Nach den Vorgaben der Bundeskoordination des Projektes (http://www.schule-ohne-rassismus.org/startseite/) müssen mindestens 70 Prozent aller an einer Schule mitwirkenden Menschen diese Erklärung unterzeichnen. Das BK hat die erforderliche Quote erreicht.

b) Eine weitere Bedingung für die Anerkennung besteht darin, einen Aktionstag zu veranstalten, mit dem die Schule klare Zeichen und Akzente setzt. Das geschah am 18. März im Rahmen der Wochen gegen Gewalt und Rassismus in Unna. Tanz, Spiele, Workshops, internationale Küche und zahlreiche Infotafeln zur Situation von Geflüchteten prägten den Tag, der auch zahlreiche Besucher aus anderen Schulen anlockte. Zu den Aktionen, deren Dokumentation das BK dann im Zuge der Antragstellung an die Bundeskoordination schickte, gehörten noch die Teilnahme am Fair-Trade-Turnier am 16. April in Unna-Bausenhagen, die Teilnahme am Integra-Cup am 23. April in der Unnaer Hellweg-Sporthalle und die Mitwirkung am Fest der Begegnung am 22. April aus Anlass einer AfD-Kundgebung.

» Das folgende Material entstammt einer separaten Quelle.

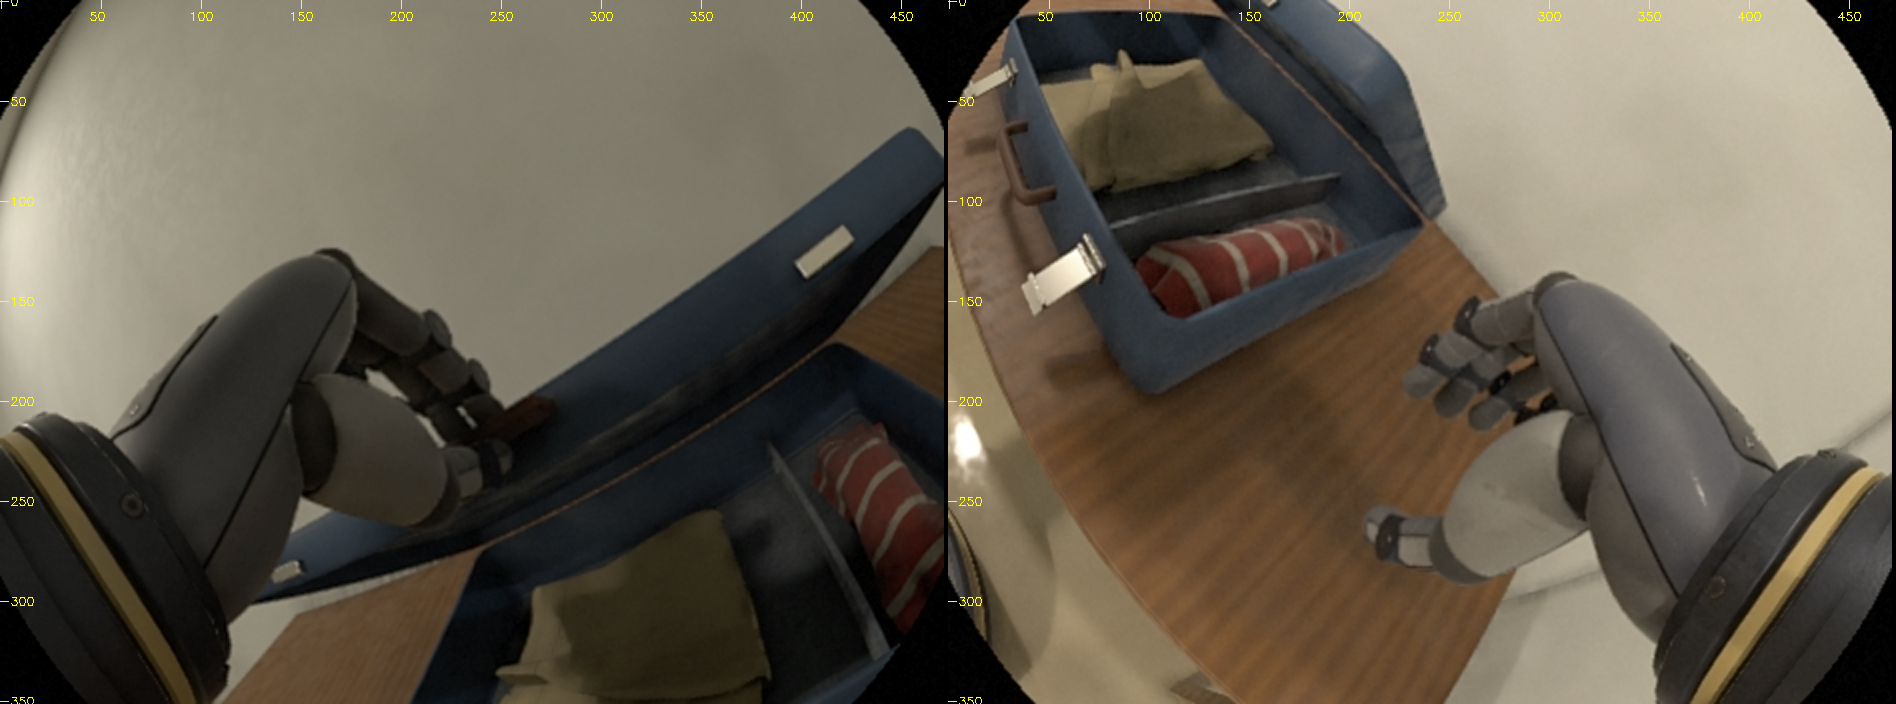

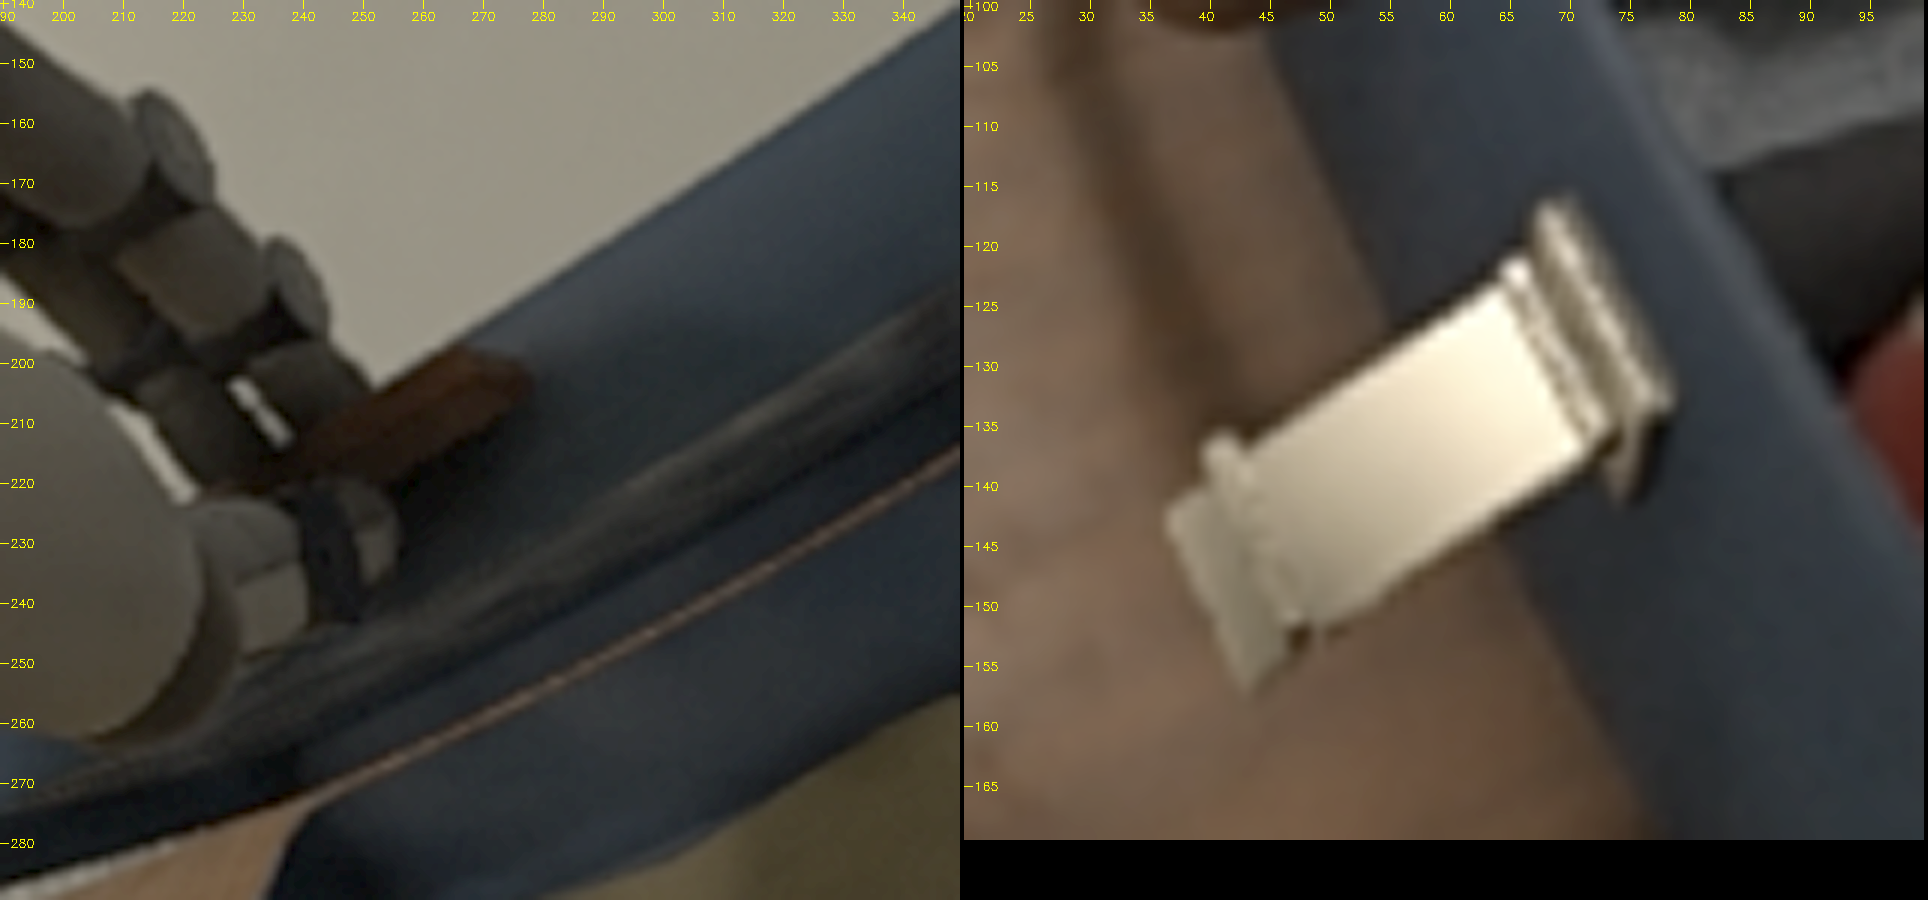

c) Nachdem am 28. August das BK die Nachricht erhalten hatte, dass es die Auszeichnung erhält, begannen auch schon die Planungen für die Feierstunde zur Übergabe der Urkunde. Zudem wurden jetzt auch die Namen der Paten bekannt gegeben, die das Berufskolleg begleiten werden: Hans-Martin Böcker, Superintendent des Evangelischen Kirchenkreises Unna, Christa Buß, Lehrerin und im ersten Jahr des BK hier tätig, und der Musiker Joseph Mahame.
Am 2. Dezember übergab während eines Festaktes mit einem vielseitigen Programm die Koordinatorin des Projektes auf Kreisebene, Sevgi Kahraman-Brust, die Urkunde an Schulleiter Dieter Schulze. 

Ansprachen der Paten

 

Während des Festaktes haben die drei Paten des Projektes „Schule ohne Rassismus – Schule mit Courage“ in ihren Ansprachen die Bedeutung der Auszeichnung dargestellt und erläutert. Hans-Martin Böcker, Superintendent des Kirchenkreises Unna, Lehrerin Christa Buß und der Musiker Joseph Mahame setzten in den Reden aber jeweils eigene Schwerpunkte.


Hans-Martin Böcker:


Liebe Schülerinnen und Schüler, sehr geehrte Damen und Herren.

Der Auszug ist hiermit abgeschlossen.